Sunday, March 31, 2013
Way back in November, after the dust had settled from the massive fire-sale trade between the Marlins and Blue Jays, we looked at the motives behind the trade (and others that helped the team cut its 2013 Opening Day payroll to around $39 million (according to the AP). We wrote:
The Marlins can profit without competing so long as they keep payroll low (the Kansas City Royals have been doing this for years). This was the team's strategy in the years leading up to the opening of Marlins Park; it is 100% more insidious now that they have opened a new stadium financed largely by local governments. The fans are legitimately outraged, and calls for Loria to sell the team are entirely justified.But it looks like even with a bare-bones payroll the Marlins will still lose considerable money in 2013, according to a report from the Miami Herald. The Herald's Barry Jackson was able to look at (but not photocopy) ten years worth of team financial documents, and gave us the following tidbits:
- The Marlins lost $43 million* in 2003, the season they won a World Series.

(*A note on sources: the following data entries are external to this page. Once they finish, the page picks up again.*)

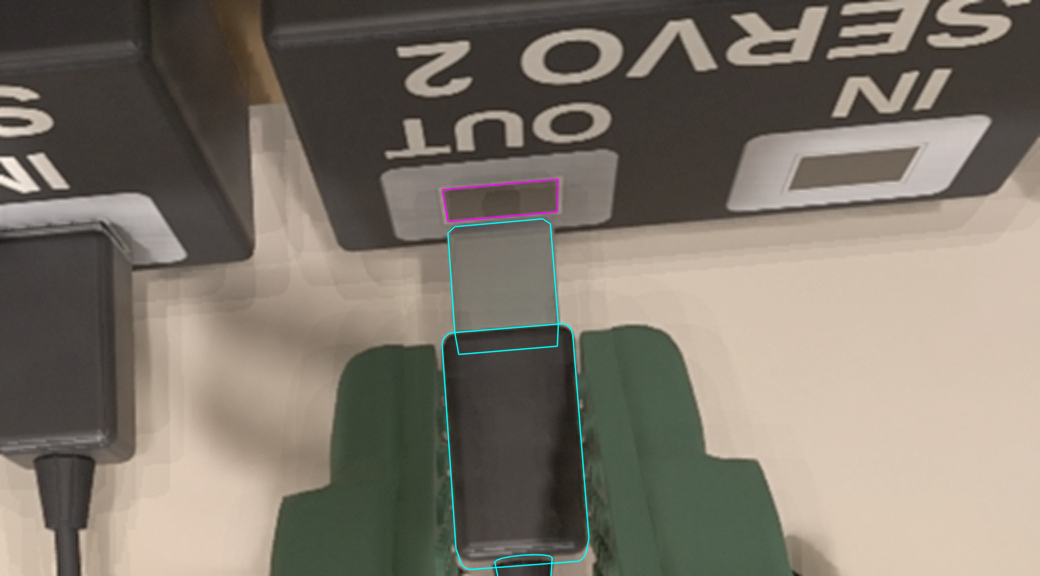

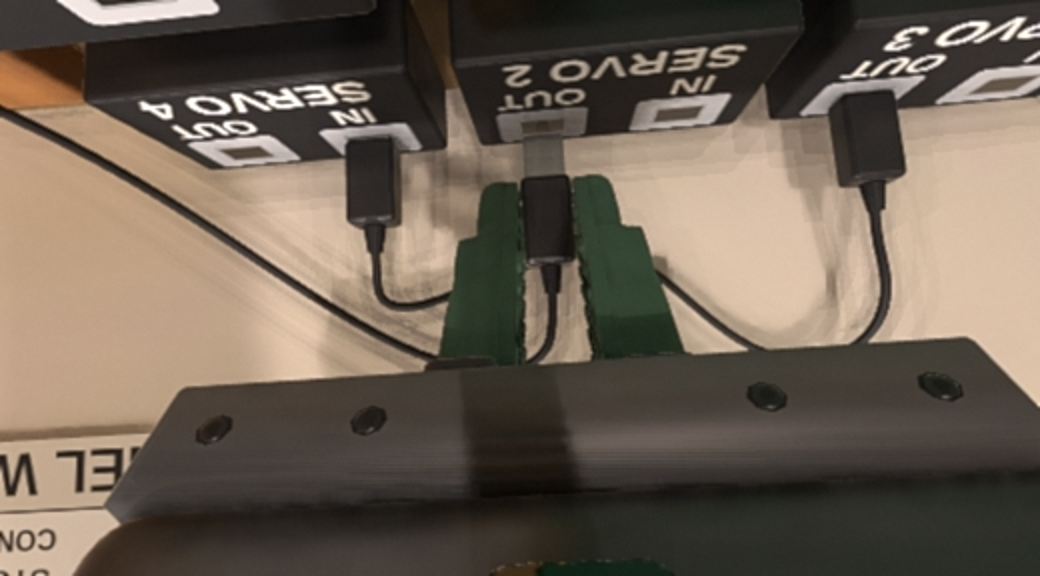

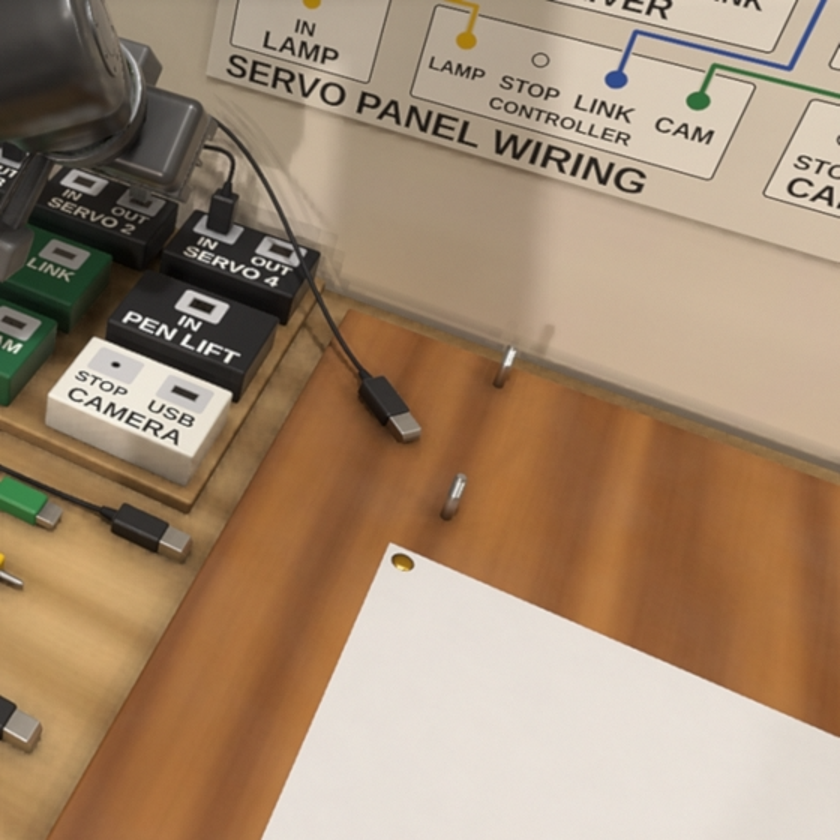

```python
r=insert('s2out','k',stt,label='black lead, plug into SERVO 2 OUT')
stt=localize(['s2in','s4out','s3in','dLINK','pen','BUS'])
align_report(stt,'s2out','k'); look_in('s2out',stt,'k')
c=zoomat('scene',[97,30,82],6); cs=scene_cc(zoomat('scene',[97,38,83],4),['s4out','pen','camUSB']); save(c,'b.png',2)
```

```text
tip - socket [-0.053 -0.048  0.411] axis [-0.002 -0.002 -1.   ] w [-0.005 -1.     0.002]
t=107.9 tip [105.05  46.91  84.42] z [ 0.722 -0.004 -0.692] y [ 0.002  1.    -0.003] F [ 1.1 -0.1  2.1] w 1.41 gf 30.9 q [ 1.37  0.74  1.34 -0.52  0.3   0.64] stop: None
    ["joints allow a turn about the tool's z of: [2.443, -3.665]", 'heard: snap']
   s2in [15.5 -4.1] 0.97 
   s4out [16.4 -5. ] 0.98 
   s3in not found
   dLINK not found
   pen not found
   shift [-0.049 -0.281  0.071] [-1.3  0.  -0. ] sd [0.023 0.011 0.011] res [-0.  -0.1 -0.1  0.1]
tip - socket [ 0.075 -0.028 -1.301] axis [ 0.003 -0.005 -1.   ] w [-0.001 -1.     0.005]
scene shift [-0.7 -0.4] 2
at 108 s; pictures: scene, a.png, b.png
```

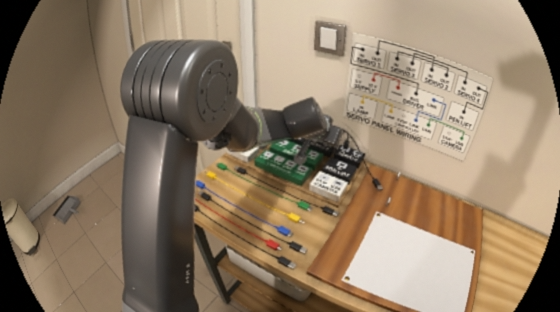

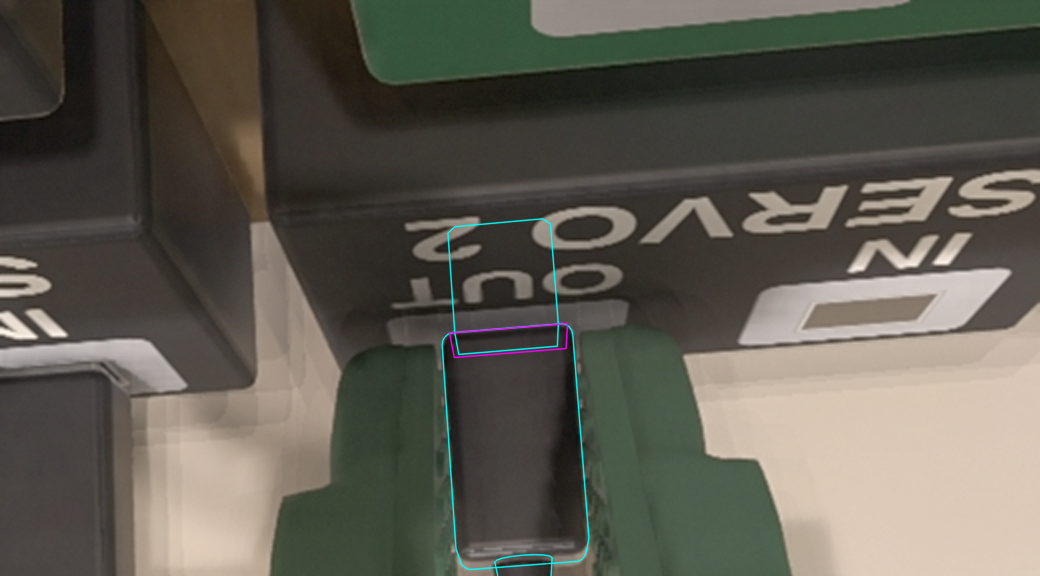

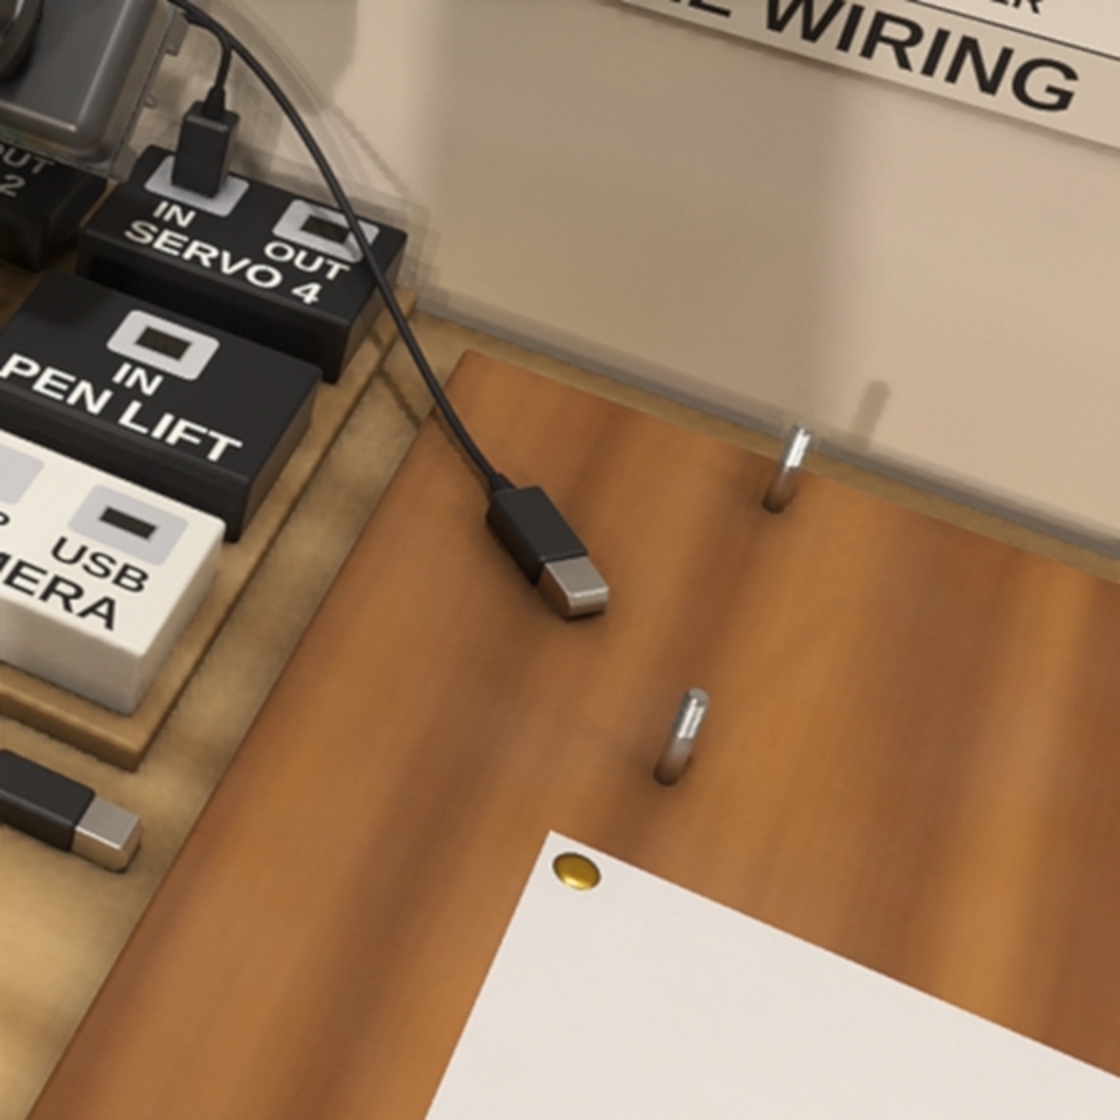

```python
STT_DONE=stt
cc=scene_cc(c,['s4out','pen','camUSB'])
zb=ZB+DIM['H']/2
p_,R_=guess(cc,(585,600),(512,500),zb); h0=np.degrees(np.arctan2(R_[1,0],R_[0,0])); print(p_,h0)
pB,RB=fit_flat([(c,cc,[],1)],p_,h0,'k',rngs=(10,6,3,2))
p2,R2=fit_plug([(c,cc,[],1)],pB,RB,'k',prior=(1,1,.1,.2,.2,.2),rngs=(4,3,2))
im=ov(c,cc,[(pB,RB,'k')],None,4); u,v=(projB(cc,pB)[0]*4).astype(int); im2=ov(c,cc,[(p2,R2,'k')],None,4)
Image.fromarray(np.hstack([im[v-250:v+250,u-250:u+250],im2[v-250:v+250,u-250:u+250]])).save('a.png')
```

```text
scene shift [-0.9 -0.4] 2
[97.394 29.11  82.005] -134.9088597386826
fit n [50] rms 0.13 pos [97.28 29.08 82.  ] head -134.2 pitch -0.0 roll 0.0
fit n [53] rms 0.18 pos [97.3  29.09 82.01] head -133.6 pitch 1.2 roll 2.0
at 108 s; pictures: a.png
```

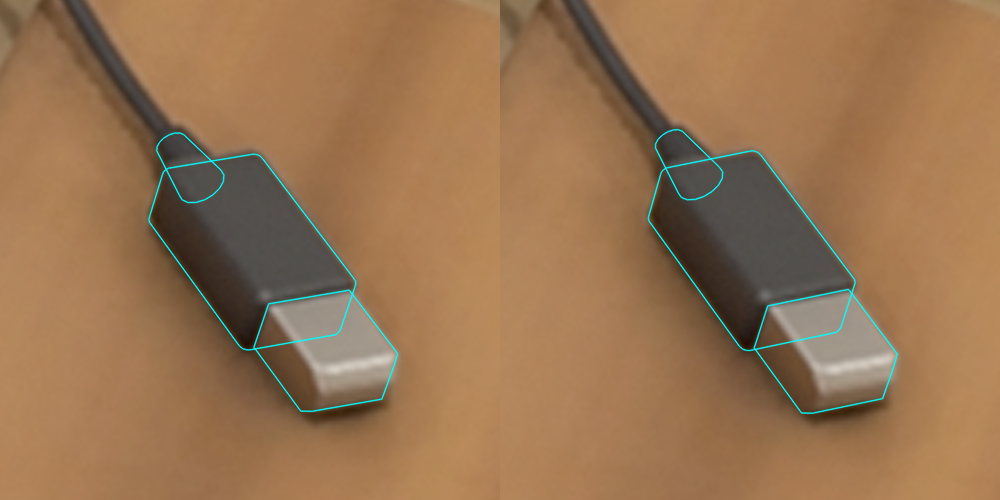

- The team earned a combined $110 in profit from 2006-2009, when payroll was very low. That followed a four-year period in which the team lost $60 million.
- MLB revenue sharing payments ranged from $65 million to $75 million per year through 2009
- Loria gets paid via management fees disbursed to another company of his. The team paid $3.2 million in management fees in 2009. Loria also collects interest on money he has loaned the team (of which he is the controlling shareholder).
- The Marlins only get $17 million per year in local TV money (their contract expires in 2020), well below contracts of even teams in much smaller markets.
- The Marlins lost $47 million in 2012, and expect to lose money in 2013, even with a 60% reduction in player payroll.